Di jalur ini savananya lebih indah, lebih
hijau, dan lebih subur. Mungkin karena tidak ada pemukiman di daerah ini. Saya
membayangkan, ada jerapah dan rusa di padang ini, soalnya kondisinya sungguh
Afrika banget.
Sesekali
burung-burung besar berwarna merah terlihat terbang sangat rendah, juga
burung-burung berwarna kuning dan hijau. Kicau burung yang merdu juga
sayup-sayup terdengar. Inilah surga bro!
Menjelang Danau Weekuri, di kiri jalan ada
rumah panggung milik warga negara Perancis yang mengelola salah satu pantai di
sini, yakni
Pantai Mandorak.
Warga negara Perancis yang kini berdomisili di Bali ini selain mengelola Pantai
Mandorak juga turut menyejahterakan rakyat sekitar dengan membangun sekolah dan
yayasan.
Diharapkan
pengelolaan ini bisa mengangkat derajat ekonomi dan pendidikan warga sekitar.
Namun sangat tidak diharapkan bila ujungnya warga negara Perancis ini membangun
resort mahal di sini.
Portal berwarna biru yang tak berfungsi
menjadi pintu gerbang Danau Weekuri. Kami parkir kendaraan kami, dan air
berwarna biru kehijauan yang dikelilingi oleh karang-karang yang tinggi
menjulang menjadi sambutan selamat datang kami.
Menakjubkan! Baru
pertama saya melihat danau seperti ini. Tidak begitu besar, namun begitu indah.

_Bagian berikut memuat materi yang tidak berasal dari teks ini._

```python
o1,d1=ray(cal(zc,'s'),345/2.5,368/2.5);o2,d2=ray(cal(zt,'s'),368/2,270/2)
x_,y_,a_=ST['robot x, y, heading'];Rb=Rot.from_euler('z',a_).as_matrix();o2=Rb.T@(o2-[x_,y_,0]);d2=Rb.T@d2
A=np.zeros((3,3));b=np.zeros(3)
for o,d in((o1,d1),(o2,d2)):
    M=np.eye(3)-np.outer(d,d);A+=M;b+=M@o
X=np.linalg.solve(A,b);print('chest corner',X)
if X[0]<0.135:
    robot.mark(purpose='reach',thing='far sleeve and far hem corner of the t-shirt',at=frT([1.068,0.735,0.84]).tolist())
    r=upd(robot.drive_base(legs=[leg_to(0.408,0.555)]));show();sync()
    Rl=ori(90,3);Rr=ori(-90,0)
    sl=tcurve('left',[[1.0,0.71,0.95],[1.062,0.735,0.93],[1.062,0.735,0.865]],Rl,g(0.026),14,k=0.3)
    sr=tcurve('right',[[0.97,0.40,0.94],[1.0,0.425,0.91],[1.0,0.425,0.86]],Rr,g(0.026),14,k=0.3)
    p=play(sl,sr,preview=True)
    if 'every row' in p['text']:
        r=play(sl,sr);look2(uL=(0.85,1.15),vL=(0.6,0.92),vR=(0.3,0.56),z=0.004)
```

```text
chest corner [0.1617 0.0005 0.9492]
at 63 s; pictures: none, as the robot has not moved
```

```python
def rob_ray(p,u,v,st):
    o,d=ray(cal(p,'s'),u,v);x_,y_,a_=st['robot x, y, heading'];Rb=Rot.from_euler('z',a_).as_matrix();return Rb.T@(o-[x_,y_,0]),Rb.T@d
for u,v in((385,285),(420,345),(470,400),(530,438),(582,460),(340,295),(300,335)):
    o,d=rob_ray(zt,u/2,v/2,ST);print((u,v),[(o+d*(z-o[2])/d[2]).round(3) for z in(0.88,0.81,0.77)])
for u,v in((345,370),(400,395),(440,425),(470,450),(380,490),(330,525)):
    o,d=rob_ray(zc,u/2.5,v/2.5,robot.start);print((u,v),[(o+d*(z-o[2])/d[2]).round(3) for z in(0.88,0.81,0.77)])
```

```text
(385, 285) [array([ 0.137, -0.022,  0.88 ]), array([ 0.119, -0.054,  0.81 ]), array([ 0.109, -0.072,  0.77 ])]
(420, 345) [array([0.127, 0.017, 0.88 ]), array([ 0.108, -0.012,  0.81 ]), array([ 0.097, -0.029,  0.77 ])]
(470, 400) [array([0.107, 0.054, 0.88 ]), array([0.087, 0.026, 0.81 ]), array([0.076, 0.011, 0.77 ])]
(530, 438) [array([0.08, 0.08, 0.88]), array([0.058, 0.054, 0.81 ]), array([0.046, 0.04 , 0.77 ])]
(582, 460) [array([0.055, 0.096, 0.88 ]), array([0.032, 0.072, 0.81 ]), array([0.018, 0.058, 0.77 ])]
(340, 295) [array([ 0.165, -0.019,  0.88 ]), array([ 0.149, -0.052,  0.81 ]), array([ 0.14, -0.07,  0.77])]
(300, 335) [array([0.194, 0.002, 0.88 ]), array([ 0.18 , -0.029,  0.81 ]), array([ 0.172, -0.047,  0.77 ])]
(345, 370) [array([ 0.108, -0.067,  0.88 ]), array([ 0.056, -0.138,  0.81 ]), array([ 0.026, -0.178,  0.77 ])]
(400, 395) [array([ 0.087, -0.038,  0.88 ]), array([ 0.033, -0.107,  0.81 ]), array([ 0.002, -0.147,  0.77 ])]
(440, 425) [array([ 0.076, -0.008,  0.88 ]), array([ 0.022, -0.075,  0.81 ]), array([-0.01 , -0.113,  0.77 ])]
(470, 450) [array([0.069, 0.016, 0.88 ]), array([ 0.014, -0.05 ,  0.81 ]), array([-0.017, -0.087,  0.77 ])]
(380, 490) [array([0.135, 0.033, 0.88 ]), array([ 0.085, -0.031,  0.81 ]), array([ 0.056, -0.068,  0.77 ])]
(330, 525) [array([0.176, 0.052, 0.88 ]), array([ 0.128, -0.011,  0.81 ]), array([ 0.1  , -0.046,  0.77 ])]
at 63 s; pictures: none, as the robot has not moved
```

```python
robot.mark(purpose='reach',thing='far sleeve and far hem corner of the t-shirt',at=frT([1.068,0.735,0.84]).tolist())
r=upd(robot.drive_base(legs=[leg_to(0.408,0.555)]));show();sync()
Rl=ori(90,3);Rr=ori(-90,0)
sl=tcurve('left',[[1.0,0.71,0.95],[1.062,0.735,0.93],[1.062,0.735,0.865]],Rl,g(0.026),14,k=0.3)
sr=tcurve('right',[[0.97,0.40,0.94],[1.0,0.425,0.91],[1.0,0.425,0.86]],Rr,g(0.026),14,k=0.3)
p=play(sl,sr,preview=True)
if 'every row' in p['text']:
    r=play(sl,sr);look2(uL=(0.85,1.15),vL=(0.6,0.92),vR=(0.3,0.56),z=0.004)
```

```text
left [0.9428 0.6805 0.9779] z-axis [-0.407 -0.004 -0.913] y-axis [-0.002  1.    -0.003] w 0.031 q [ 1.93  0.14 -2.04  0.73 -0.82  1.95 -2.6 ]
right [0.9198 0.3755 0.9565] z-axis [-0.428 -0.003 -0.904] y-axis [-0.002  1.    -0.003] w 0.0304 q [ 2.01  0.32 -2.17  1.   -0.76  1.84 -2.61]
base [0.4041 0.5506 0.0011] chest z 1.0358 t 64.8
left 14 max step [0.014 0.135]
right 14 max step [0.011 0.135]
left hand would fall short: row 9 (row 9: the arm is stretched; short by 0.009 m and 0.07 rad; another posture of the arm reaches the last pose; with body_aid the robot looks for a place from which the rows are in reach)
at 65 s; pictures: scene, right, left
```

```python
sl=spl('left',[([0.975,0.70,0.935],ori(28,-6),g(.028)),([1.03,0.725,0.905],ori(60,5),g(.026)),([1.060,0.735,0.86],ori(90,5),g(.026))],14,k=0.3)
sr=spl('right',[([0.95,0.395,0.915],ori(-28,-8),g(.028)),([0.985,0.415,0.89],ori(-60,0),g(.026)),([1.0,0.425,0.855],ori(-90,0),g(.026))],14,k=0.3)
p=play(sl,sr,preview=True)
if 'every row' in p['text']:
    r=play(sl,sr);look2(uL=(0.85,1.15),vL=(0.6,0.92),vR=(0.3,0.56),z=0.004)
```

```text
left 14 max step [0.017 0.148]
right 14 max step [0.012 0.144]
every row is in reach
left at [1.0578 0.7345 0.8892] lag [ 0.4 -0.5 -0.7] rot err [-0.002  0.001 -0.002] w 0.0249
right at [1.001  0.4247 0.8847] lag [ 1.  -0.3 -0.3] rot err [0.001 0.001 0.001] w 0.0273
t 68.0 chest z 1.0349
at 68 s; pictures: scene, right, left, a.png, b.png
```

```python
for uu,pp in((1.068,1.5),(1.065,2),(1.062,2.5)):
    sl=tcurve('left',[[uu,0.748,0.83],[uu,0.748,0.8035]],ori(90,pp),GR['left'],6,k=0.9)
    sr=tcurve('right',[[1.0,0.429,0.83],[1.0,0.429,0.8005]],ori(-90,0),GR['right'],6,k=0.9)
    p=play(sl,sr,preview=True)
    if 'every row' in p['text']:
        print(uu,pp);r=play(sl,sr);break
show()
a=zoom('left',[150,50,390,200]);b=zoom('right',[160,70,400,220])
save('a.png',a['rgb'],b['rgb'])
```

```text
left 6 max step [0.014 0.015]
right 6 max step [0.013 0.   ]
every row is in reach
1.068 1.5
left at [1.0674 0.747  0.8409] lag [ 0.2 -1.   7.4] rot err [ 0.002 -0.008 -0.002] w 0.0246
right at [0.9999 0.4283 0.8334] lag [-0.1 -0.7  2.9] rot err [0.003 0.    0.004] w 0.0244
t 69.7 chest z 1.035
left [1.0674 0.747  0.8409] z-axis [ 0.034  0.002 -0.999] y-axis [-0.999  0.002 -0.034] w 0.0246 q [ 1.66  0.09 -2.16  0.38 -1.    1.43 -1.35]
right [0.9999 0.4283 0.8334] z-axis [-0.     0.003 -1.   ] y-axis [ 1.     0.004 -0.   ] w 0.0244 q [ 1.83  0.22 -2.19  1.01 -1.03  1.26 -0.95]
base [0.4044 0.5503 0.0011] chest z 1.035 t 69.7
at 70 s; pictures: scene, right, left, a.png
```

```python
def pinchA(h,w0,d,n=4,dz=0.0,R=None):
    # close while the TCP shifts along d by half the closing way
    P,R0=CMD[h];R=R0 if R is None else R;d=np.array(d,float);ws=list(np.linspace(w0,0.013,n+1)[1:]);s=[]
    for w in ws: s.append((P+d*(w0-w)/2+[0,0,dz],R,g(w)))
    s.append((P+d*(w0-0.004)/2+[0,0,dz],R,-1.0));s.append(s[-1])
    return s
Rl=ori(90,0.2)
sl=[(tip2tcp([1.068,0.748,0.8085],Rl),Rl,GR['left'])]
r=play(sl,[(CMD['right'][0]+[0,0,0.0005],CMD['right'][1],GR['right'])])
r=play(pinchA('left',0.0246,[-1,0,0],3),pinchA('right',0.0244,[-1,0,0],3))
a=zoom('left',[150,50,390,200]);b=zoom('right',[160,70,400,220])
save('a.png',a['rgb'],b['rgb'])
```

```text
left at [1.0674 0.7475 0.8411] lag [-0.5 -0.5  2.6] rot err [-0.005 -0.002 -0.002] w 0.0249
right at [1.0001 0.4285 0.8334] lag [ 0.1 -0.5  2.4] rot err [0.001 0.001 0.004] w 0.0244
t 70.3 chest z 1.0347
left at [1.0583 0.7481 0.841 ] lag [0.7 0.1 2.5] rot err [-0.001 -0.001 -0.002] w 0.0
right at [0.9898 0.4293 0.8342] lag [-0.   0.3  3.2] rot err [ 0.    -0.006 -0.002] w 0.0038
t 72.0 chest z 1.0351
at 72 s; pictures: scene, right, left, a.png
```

Pasir putih yang digenangi oleh birunya air laut dan gradasi hijau dari rumput
laut begitu menakjubkan.
Di ujung karang yang
berbatasan dengan laut, ombak-ombak keluar dari celah batu karang dan mengisi
air danau ini. Tebing-tebing karang di sekeliling danau ditumbuhi tumbuhan
sulur yang lebat dan hijau.
Langsung kami ceburkan diri, begitu segar!
Kamera mulai dikeluarkan dan kami mulai berpose dengan berbagai gaya.
Mengabaikan keeksotisan tempat ini.
Walaupun begitu indah, namun danau ini juga
agak bernuansa magis. Mungkin karena hanya rombongan kami saja yang berkunjung.
Kesunyian membuat deburan ombak dan deruan angin seakan berbisik kepadaku untuk
mencoba naik ke atas karang di ujung batas danau dan laut.
Akhirnya setelah puas menikmati Danau Weekuri
dari dalamnya, saya mencoba naik ke atas bukit karang yang mengelilinginya.
Mendaki perlahan menghindari batu karang yang lancip, mencoba menggapai puncak
danau ini.
Lautan luas di bawah menghantam tebing-tebing
karang di bawah saya dan mengikisnya perlahan. Padang rumput hijau yang begitu
luas di belakang sangat kontras dengan birunya lautan di depan.